Впятером уселись за длинный стол, оставив дверь приоткрытой – музыка и спокойные голоса из зала не нарушали сакральную атмосферу литературного клуба. Студентка заняла место рядом с преподавателем, пробегая глазами корешки книг, стоявших на стеллажах.
– Я рад вас здесь видеть, – сказал филолог двум поэтессам и журналистке, которые расположились напротив, – с чего начнём?
– Начнём мы с драматургии, хоть Танька будет орать, – отозвалась Настя, вынув из рюкзака какую-то папку, а из неё – листы с текстом, – мы тут вдвоём двухактную пьесу начали сочинять про самих себя, и вот теперь думаем, стоит ли продолжать?
– Хороший вопрос, – с комичным глубокомыслием приложила Таня палец к щеке, – а вы, вообще, задумывались над ещё более великолепным вопросом – стоит ли начинать?
– Если не задумывались, то правильно делали, – поддержал писательниц Дмитрий Львович, – ведь без энергии заблуждения ничего бы не было вообще, по мнению Льва Толстого. Как называется ваша пьеса?
– "Третий стакан", – ответила Маша, бросая взгляд на соавтора. Та воскликнула:
– Нет, не "Третий стакан"! "Король устрашения"! Пусть хотя бы название этой пьесы будет вменяемым.
– Прочитайте, – предложил Бликов, – вместе подумаем, как назвать.

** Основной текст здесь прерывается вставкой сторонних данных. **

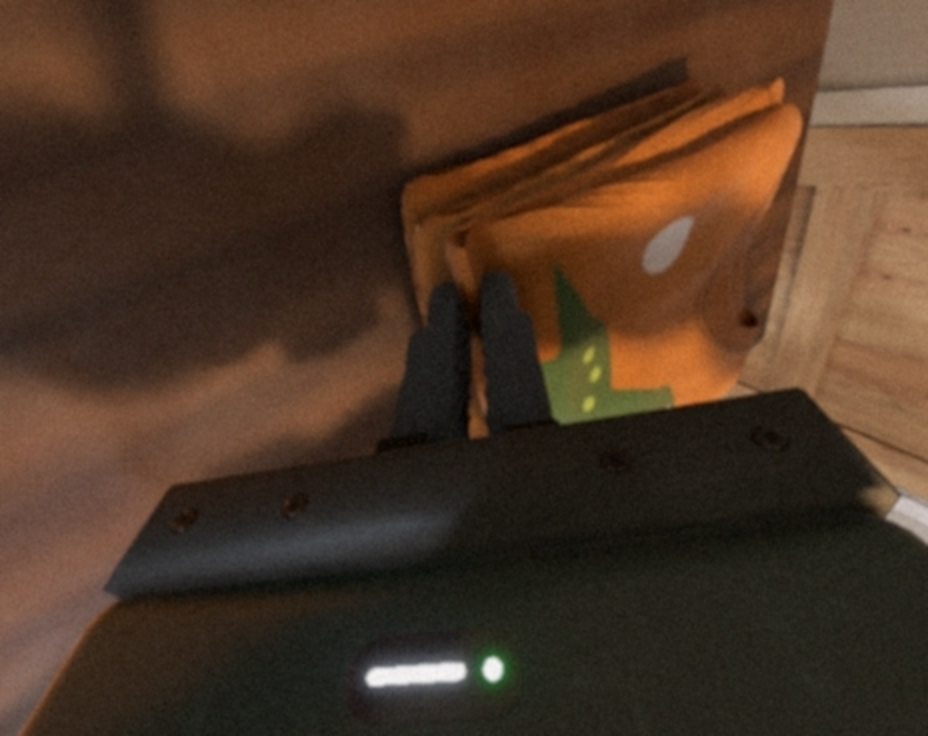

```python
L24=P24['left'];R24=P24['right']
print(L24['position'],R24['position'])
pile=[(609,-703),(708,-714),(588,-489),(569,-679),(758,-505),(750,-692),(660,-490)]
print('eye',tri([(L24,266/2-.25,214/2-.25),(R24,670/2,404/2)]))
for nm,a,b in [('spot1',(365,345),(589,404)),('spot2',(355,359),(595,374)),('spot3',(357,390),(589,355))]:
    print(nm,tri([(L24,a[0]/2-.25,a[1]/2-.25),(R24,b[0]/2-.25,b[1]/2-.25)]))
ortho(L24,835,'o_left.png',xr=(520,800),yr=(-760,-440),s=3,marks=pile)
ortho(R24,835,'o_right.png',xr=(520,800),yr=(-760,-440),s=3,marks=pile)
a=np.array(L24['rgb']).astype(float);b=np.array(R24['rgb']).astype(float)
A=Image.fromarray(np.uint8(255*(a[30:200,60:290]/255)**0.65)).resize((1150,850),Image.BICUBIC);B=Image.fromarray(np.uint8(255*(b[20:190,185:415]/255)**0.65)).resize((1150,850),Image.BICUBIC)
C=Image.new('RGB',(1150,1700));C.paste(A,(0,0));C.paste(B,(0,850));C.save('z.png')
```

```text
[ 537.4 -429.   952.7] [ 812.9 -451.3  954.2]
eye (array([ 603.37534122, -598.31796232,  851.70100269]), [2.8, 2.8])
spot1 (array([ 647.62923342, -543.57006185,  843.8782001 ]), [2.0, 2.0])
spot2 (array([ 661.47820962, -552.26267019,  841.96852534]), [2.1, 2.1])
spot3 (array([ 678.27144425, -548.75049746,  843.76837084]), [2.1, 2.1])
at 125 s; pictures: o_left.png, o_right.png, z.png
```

Тут принесли чай, а также ватрушки. Слушая девушек, по ролям читавших своё творение, Дмитрий Львович и Любочка предавались чревоугодию, а ехидная журналистка – общению в соцсетях. Пьеса обрывалась примерно на середине первого акта. Сложив листы, писательницы воззрились на Бликова без малейшей надежды на снисхождение. Он молчал, барабаня по столу пальцами. Его мысли были, казалось, где-то за горизонтом.
– Ад, – свирепой болонкой тявкнула журналистка, не отрывая глаз от "Самсунга Гелэкси", – ад в аду. Адище! Девочки, вы обязаны завершить её, чтоб войти в историю ещё раз и впредь из неё не выйти. Ведь Шопенгауэр утверждал, что творения оставляют в ней более глубокий след, чем деяния. Правда, Дима?
– А ты что думаешь? – обратился Бликов к студентке. Настя и Маша немедленно закурили, давая этим понять, что они здесь вовсе не для того, чтоб слушать кого ни попадя.
– Я расцениваю это произведение как литературную неудачу, – начала Люба, ни капельки не смутившись, – драматургия предполагает некоторое утрирование, особенно в диалогах, но здесь оно бульдозером давит всё, кроме главной мысли.
– А в чём она? – психанула Настя, гася только что начатую сигарету, – если бульдозер раздавил всё, кроме главной мысли, то, значит, ты её ясно видишь! Так в чём она? Сформулируй!
– Отстань от девочки! – вдруг вошла во гнев журналистка, – я сформулирую вашу сраную мысль! Она не оригинальна: моральный мазохизм гения. Тоже мне, Сираножки де Бержераки! Тупьё бездарное!
– Дура! – рявкнула Маша, – борьба с драконом – это не мазохизм, моя дорогая! Это – единственный способ выжить!
Под эту реплику в комнату вошла Рита, а следом – Женька с печатью скепсиса на лице, старательно сохраняемой. Дмитрий Львович и Любочка вежливо поздоровались с вновь прибывшими, а три спорщицы лишь кивнули. Им уже было не до любезностей.
– Я фигею в этом дурдоме! – стискивая в руке телефон, верещала Танечка, пока Рита с Женькой усаживались, – позвольте осведомиться, какого ж … вы не остались в Америке, где Мадонна бы вас научила петь, а Мик Джаггер – сочинять песни? Нет, вы сюда опять притащились, к дракону в пасть! Думали, вас ждут, как богинь? Какие же вы смешные, девчонки!